Tout le monde a conscience du talent d’Ellen. Adler, bon producteur, comprend qu’il peut faire beaucoup d’argent avec cette équipe. Dans la chanson Midnight Voyage, on entend John Phillips reprendre Cass, lui reprochant d’être à contretemps avec les autres. Alors qu’elle chante parfaitement. On sent qu’il devait l’emmerder sans arrêt !
Quand leurs albums marcheront moins bien, Lou Adler changera leur intitulé en Mama Cass with The Mamas & The Papas. Ce qui rendra fou Phillips.
Gardez-vous un bon souvenir de vos années aux Arts déco ?
Je me souviens d’un prof de nu dont je n’aimais ni la façon de dessiner ni la façon dont il essayait de me faire dessiner. Je m’opposais à lui sans arrêt, trouvant fou qu’on laisse quelqu’un enseigner de cette manière. Je suis restée longtemps en résistance avant de comprendre qu’il faisait exactement ce qu’il fallait faire ! Il dessinait d’une manière qui ne semblait pas construite, comme Bonnard, s’intéressant aux grandes lignes, plutôt qu’à la musculature ou autre détail dont il se foutait. Sans doute nous croyait-il beaucoup plus matures que nous ne l’étions, et du coup essayait de nous faire gagner du temps en accélérant un peu. Je me souviens… Il nous faisait aussi dessiner avec un fil à plomb.
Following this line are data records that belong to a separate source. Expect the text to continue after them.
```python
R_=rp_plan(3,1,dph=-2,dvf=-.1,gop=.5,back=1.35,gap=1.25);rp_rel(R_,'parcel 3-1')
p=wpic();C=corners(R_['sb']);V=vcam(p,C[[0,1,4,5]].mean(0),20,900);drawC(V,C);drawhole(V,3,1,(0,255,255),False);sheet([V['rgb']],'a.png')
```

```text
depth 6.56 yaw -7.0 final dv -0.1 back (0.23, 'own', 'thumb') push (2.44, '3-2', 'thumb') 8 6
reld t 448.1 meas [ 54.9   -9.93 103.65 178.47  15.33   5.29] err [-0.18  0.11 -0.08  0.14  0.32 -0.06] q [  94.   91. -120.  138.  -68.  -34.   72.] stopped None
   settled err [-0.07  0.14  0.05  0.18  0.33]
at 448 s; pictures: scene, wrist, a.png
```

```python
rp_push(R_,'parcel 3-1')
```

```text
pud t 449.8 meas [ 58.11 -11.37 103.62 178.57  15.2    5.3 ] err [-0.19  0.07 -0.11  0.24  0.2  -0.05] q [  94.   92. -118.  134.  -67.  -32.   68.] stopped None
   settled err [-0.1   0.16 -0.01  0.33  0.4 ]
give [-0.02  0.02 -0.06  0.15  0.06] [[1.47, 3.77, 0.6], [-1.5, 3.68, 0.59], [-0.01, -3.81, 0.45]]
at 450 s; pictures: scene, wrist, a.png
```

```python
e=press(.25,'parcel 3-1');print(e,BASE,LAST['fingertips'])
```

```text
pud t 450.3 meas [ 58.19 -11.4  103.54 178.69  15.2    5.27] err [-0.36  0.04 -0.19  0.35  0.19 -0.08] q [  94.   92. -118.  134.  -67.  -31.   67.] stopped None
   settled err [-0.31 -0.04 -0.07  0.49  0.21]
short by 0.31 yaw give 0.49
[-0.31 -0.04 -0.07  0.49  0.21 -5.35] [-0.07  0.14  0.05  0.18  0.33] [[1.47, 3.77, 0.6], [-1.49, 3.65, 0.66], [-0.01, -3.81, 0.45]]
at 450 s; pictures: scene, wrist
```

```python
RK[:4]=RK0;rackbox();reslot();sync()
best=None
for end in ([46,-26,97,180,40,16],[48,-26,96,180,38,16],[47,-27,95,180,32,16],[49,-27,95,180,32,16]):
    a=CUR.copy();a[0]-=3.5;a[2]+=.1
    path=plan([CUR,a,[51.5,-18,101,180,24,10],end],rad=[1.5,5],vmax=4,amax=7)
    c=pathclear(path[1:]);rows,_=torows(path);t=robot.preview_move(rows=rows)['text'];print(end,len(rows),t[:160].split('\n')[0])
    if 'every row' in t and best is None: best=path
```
Ça me mettait hors de moi. On s’en fout du fil à plomb ! On s’en fout de la verticale ! Et pourtant, là aussi, il avait raison.

Un prof voulait qu’on dessine avec un fil à plomb. Mais nous, on se foutait de la verticale !

Le succès a-t-il changé votre vie ?
Le bonheur est de vivre de ce qu’on aime. De ne pas avoir besoin de projets qu’on n’aime pas. Je constate que ce n’est pas le cas pour beaucoup de gens. Pour le reste, le dessin reste une vie de placard. Je connais des gens aux carrières fulgurantes dans des domaines où cela rend fou. À la télé par exemple. Leurs amis d’avant ne sont plus leurs amis. Ils se retrouvent très seuls… Mes copains sont les mêmes depuis vingt ans. Je ne parle jamais travail avec eux, d’ailleurs ils se foutent complètement de ce que je fais. Ils savent vaguement de quoi parlent mes livres, mais je ne suis pas sûre qu’ils les aient lus.
Vous, en revanche, lisez beaucoup. Déjà quatre-vingts chroniques filmées sur Internet pour Madmoizelle.com !
Je suis trop contente quand je reçois des mails de lectrices m’expliquant que jamais elles n’auraient ouvert tel ou tel livre si je ne leur en avais pas donné envie. De fil en aiguille, elles en achètent d’autres et ont finalement plein de BD. Une pluie d’amour !
Le compliment qui vous a le plus marquée ?
Pas un compliment, mais le souvenir d’un couple qui vient me voir tous les ans à Angoulême. Une année, lui est venu me faire dédicacer une BD pour elle. L’année suivante, elle est venue me faire dédicacer un livre pour lui. La troisième année, j’ai fait le lien. Ils ont un écart d’âge certain, l’un parle français, l’autre anglais. Je sais qu’ils seront là l’année prochaine. Sinon, je serais très triste. Seraient-ils morts ? Ne m’aimeraient-ils plus ?

Propos recueillis par Frédéric VIDAL
Supplément gratuit de Casemate 84 – août-septembre 2015.

bagCalifornia Dreamin’,
Pénélope Bagieu,
Gallimard,
24 €,
17 septembre.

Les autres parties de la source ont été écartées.